While all these experiences transpired separately, Jha brought Rosillo, Kazickas and Hartwell together.

Together, the SIY club has transformed into Mindfulness Miami, and the members are in the process of applying to become an official student organization with COSO, despite Rosillo’s initial doubts.

“We felt like a community, and we didn’t want to lose that,” he said. “We didn’t want to get restricted by the school.”

Rosillo finally reasoned that he should emulate the ideas of the “Search Inside Yourself” author, who wants to create the conditions for world peace by making meditation available.
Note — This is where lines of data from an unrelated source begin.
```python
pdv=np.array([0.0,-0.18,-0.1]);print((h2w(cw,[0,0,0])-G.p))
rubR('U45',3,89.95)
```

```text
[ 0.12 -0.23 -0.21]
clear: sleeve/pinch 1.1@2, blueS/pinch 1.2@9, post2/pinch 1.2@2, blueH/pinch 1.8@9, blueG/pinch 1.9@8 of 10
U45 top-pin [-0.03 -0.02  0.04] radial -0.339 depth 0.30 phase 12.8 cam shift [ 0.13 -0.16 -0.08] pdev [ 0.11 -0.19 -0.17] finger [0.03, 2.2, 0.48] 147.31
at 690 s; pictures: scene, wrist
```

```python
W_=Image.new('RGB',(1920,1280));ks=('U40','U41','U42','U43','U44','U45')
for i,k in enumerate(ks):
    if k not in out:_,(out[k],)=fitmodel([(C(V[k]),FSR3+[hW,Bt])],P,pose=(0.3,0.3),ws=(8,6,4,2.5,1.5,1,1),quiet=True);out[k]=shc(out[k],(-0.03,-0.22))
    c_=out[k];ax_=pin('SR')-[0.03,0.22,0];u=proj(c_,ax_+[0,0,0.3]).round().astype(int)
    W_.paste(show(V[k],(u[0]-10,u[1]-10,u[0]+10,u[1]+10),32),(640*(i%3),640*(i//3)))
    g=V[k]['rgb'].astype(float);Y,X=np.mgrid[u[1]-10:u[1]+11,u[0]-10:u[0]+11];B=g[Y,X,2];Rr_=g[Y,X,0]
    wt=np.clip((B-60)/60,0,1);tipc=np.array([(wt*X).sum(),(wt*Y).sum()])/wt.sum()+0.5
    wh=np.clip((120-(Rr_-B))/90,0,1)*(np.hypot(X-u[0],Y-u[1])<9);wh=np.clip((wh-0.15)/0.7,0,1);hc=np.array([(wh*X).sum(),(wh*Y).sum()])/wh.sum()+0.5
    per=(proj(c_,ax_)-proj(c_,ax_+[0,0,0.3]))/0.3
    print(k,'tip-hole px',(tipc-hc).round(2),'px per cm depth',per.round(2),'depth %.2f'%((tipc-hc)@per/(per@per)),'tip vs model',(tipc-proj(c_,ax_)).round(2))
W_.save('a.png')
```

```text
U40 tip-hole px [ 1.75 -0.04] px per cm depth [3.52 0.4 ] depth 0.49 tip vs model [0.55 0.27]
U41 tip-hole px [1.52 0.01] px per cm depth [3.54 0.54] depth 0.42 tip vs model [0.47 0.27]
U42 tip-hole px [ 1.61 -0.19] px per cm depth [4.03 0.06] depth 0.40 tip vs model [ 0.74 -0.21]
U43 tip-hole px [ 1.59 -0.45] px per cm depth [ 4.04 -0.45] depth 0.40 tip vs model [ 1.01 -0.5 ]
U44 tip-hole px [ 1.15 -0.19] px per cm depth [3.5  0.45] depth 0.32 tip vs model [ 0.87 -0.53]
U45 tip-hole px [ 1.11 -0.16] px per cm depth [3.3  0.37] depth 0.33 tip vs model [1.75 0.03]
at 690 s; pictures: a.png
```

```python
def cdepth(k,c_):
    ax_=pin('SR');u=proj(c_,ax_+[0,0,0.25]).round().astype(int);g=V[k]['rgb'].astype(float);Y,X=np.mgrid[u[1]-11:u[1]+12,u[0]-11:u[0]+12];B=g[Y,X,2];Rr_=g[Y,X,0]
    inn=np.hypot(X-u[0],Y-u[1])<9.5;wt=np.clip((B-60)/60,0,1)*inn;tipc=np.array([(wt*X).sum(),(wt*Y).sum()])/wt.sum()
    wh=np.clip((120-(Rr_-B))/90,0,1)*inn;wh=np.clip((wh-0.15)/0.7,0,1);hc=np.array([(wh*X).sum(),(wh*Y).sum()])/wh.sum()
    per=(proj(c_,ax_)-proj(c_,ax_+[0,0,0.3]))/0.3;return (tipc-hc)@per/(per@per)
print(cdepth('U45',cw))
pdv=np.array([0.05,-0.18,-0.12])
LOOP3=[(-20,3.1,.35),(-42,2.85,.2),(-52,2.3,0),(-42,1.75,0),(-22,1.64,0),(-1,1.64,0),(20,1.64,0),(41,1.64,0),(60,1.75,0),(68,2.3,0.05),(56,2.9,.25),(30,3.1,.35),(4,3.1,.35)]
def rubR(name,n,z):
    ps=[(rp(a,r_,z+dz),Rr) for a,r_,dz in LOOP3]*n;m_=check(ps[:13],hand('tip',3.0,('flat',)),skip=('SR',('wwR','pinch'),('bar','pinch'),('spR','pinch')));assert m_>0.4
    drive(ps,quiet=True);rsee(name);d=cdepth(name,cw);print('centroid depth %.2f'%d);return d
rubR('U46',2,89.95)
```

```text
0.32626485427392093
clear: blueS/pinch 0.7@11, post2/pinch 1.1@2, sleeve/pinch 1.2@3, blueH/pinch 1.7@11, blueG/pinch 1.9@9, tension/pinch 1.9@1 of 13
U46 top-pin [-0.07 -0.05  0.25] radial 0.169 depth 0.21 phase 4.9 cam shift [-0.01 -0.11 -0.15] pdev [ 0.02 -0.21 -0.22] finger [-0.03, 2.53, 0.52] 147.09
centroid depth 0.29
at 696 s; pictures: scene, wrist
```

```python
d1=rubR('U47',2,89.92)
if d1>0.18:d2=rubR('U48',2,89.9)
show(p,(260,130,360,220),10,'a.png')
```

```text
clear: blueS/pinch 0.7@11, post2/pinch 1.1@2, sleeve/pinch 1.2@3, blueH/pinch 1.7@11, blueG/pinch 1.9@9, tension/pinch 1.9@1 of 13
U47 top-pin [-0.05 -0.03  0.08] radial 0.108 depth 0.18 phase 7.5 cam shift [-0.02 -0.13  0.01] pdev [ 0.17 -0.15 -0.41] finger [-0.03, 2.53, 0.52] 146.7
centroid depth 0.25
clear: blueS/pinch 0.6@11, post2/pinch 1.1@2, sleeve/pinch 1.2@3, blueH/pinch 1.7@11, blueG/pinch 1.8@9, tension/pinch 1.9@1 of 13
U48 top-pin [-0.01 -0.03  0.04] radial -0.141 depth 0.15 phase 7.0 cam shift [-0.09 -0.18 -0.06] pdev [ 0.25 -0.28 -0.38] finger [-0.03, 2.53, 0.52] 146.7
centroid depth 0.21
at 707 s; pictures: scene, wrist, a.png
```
“I wanted to make the benefits of meditation widely available to the University of Miami,” Rosillo said. “The best way to fulfill this mission is by becoming an official organization.”

Looking ahead

This decision aligns well with Jha’s goal, which is to make mindfulness initiatives sustainable on campus.

That entails bringing in guest speakers, holding retreats, starting up a lending library to share resources and CDs, and creating a mindfulness practice room.

“We’re hoping to have a mindful space where people can come and have set practices throughout the week,” Jha said.